Cabe resaltar el valor y bondades que nos aporta el estudio de la apodonimia de la huerta, no solo porque nos habla de los antiguos gustos culinarios, indumentarios, de las preferencias en los hipocorísticos —nombres familiares derivados de los prenombres, como Tonet, Nelo o Quelo; también de los defectos físicos, rasgos del carácter y un largo etcétera.
La recopilación de motes nos aporta pistas muy fiables para la interpretación de topónimos que han quedado opacos: el Pont de Mallorca en Massalfassar, debe su nombre a un antiguo vaquero; el Barranquet de Cotna, al mote de un alcalde de Museros de mediados del siglo XIX; la Font del Lloro de Nàquera nos encamina al mote del molinero del Molí de la Lloma de Massamagrell de finales del siglo XVIII. La lexicografía también se beneficia de los lemas como Bolo de Mijo y de decenas de palabras desaparecidas del léxico —garneu, arriot, petit, pobil, sortidor, tanoca, pastenaga, pataca—; también la nómina de antiguos oficios y cargos ahora desaparecidos —delmer, nunci, jurat, batle, cabiscol, paborde, volant.

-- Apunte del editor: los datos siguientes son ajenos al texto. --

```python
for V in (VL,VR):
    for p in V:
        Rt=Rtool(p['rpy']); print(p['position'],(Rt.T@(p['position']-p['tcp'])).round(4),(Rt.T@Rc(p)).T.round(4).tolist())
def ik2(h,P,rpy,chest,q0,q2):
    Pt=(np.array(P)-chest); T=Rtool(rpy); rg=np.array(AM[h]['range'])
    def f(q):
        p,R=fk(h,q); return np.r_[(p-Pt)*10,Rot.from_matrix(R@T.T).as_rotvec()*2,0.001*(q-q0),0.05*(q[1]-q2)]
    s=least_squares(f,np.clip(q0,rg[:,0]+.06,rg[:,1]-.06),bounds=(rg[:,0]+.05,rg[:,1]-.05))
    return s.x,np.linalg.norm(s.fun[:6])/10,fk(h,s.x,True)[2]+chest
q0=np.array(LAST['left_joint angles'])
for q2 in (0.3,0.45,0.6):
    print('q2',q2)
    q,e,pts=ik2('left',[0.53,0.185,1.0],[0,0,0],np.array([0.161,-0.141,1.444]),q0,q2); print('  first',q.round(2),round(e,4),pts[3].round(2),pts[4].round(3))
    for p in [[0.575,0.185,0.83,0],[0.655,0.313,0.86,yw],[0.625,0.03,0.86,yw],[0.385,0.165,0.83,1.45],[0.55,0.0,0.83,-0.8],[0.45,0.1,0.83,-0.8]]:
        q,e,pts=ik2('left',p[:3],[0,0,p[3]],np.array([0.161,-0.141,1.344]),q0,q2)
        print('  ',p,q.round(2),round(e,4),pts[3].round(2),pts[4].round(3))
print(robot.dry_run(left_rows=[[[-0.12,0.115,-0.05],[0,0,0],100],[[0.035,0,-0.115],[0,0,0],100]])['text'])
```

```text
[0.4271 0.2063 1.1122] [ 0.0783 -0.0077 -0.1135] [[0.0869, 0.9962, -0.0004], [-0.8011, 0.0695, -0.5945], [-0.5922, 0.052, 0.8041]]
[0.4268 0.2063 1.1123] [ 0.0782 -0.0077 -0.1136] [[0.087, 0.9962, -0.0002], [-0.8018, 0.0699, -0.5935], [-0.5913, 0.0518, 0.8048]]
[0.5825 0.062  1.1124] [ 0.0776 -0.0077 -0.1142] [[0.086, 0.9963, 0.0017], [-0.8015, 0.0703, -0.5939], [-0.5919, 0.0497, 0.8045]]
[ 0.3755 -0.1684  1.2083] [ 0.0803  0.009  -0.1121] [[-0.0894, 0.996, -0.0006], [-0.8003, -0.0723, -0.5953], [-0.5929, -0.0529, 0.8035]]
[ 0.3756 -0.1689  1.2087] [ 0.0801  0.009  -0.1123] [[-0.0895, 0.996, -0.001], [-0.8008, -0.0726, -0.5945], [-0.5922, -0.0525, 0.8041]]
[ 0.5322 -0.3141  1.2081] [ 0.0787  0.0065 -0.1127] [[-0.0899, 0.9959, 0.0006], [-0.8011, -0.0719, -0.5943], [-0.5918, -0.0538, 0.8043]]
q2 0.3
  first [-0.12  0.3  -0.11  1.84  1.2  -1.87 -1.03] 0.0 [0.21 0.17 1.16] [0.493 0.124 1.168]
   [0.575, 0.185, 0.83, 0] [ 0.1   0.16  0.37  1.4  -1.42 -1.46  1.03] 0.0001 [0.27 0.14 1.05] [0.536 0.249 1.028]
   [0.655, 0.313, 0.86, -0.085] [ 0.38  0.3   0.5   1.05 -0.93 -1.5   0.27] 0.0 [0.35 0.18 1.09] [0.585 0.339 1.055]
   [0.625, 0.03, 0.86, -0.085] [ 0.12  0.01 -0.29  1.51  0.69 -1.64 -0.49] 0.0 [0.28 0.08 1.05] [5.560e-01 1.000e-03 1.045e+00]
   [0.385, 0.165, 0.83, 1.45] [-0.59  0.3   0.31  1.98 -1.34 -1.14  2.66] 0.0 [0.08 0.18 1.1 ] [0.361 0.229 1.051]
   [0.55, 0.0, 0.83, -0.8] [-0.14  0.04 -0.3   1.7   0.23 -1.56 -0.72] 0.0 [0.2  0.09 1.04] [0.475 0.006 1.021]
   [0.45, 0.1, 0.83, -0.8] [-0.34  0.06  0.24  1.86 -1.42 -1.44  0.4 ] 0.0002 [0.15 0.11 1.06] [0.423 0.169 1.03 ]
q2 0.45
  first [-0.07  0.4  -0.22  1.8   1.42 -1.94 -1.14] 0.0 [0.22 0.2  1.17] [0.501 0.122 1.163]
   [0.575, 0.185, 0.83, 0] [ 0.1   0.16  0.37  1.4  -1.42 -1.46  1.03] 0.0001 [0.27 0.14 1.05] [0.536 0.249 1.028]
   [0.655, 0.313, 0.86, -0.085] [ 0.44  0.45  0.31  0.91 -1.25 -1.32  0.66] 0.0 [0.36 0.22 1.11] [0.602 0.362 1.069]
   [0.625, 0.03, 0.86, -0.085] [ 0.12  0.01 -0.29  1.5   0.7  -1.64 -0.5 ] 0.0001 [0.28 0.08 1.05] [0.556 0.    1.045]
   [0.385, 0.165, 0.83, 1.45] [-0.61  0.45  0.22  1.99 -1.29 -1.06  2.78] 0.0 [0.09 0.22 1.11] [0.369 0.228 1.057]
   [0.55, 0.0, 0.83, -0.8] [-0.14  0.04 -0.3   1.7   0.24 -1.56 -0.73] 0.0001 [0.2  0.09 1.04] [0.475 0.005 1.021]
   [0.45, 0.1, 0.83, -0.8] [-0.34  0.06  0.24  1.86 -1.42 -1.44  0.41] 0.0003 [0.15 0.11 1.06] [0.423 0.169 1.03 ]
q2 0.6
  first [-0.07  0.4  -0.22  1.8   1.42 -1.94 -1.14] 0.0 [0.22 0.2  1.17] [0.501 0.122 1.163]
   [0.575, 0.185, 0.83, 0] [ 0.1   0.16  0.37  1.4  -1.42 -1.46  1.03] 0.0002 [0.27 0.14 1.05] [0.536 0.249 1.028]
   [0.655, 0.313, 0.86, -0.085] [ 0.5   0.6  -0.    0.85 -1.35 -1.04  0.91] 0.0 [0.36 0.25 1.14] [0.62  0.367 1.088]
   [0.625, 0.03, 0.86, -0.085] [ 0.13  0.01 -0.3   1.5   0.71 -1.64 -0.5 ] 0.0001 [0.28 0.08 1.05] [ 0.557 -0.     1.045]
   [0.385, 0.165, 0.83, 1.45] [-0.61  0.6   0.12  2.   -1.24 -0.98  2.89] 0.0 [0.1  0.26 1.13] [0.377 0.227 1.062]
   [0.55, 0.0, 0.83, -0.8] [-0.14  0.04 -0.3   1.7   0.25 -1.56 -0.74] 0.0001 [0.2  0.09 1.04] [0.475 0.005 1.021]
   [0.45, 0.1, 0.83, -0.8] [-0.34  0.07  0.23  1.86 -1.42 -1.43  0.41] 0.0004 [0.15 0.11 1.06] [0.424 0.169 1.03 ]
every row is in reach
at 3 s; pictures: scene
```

También la apodonimia nos documenta la aparición de ternas como Xurro en 1838 y nos aporta el testimonio que no siempre las palabras son de siempre. Otra cuestión es el poder comprobar que no siempre el mote tiene un carácter efímero. Una visión diacrónica nos da pistas más que fiables sobre la conservación de un pequeño número que nos espolea a buscar esa cierta pervivencia apodonímica que va contracorriente, por decirlo de alguna manera.